Kenn Kaufman is a birding celebrity. He is well-known not only for his field guides but also for his North American Big Year, famously described in his memoir, Kingbird Highway, in which he describes his hitchhiking, cat-food eating, country-criss-crossing attempt at breaking the Big Year record (he did, but another birder beat the record by even more in the same year). He is also a conservationist, tour guide, magazine-article writer, and, by many accounts, an all around good guy. But even good guy birding celebrities have family and all the positives and negatives that family brings with them.
His latest book, Flights Against the Sunset: Stories that Reunited a Mother and Son, is based around not only his birding adventures, but around his seriously ill mother. The book is a series of tales of Kaufman’s experiences while birding, some real, some make-believe, as told to his mother while she was hospitalized. It is touching and funny, sublime and ridiculous, introspective and outward-looking. Most of all it is a tribute to his mother who “never had a good night’s sleep” when Kaufman, as a teenager, was on the road doing his Big Year.
The themes of some chapters will be familiar to those who, like me, read a lot of bird literature. One chapter called “Supercool” focuses on hard-core birders who are so intent on adding check marks to their lists that they ignore the common birds, and even the not-so-common birds, that they have already seen. Another describes the amazing spectacle of thousands and thousands of flamingos in Africa. But even though the choice of topics might be familiar Kaufman manages to make them interesting and one can almost feel what I imagine must be his engaging personality come through the page. As he says at the conclusion of the opening chapter:
This was no time for the dry details of ornithology. My subject matter would have to come from that frontier where the world of birds intersects with the world of the humans who pursue them.

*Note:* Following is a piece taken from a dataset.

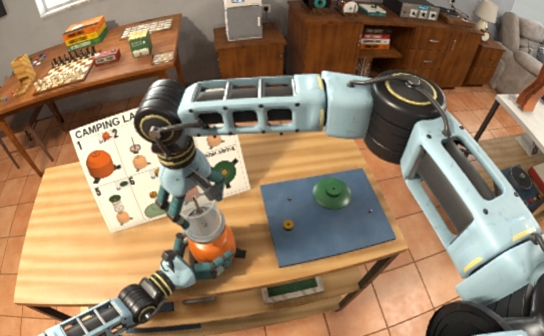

Kaufman manages to stay true to this ideal, avoiding discussions of tertials or other mind-numbing details of avian topography and focusing instead on the experiences of a lifetime of birding both alone and with a host of birders and non-birders. He also turns introspective, meditating on his mother’s life and how her marriage at a young age limited her horizons but allowed him and his brothers the chance to fulfill their dreams.
Perhaps my favorite chapter in the book is when he describes his thirteen-year-old self on a “date” with the prettiest girl in his English class. Instead of paying attention to her he pays attention to an unfamiliar buzzy bird song. Even when he compliments her it is in terms of birds, comparing the color of her hair to a Buff-breasted Sandpiper. Rather than make a move and get his first kiss while they sat on a river bank under a willow tree he winds up distracted by bird song and left with the birds (a decision which he doesn’t seem to regret).
Some books of essays and articles lack a unifying theme that makes the book work as a whole. This is not one of them. The chapters in which Kauffman tells his birding tales are interspersed with meditations on his mother, his family, and how he became a top notch birder. There are also the matters of flying penguins and whether or not Kauffman’s mother is right about Black-capped Chickadees being in her backyard. Having his relationship with his mother as the central theme in the book frees Kauffman to take flights of fancy in a couple of the stories he tells, especially the one about the birding motorcycle clubs.
All-in-all this slim volume is worth owning. It would make a perfect Mother’s Day gift, especially if you were fortunate enough to get into birding young and have a long-suffering mother who gave you rides to see rarities. I’m a quick reader so I finished it on a couple of subway rides but I have a feeling I’ll be returning to it to reread some of the sections that really struck home. If how Kenn Kauffman turned out is any indication of what kind of person his mother is then she must be one heck of a lady!
Sounds like one to check out. I enjoyed Kingbird Highway, and I like the way he writes. Thank for the review, Corey.
It is a shame that MR. Kaufmann has not experienced the actions of the many Northern Goshawks -winter residents and always in flight- that reside in Tucson and can be found perusing the landscape in all areas of the city limits and just outside the city limits. Is is beyond my comprehension- that he can be so ignorant of what is occurring in the sky over Tucson. nelson briefer- Northern goshawk Specialist- 22 months of observing goshawks in Tucson- statrting in winter 2000-01.
@Nelson: I have no idea what you are talking about nor do I understand why you would post such a comment on a review of one of Kenn’s books.
I’ve a question: if they’re ‘always in flight’ how do they eat, as Goshawks don’t feed on the wing? Or sleep, drink, breed, or roost on the wing. Is Mr Nelson a ‘pigeon fancier’ by any chance as this sounds like the typical opportunistic whinge of a member of an anti-raptor interest group? Come on Mr Nelson, you race pigeons don’t you, because it seems unlikely you were ‘observing goshawks’ very closely and if you were you were obviously intending to make a specific point which you then forgot to make…Pigeon racer, I’d put money on it.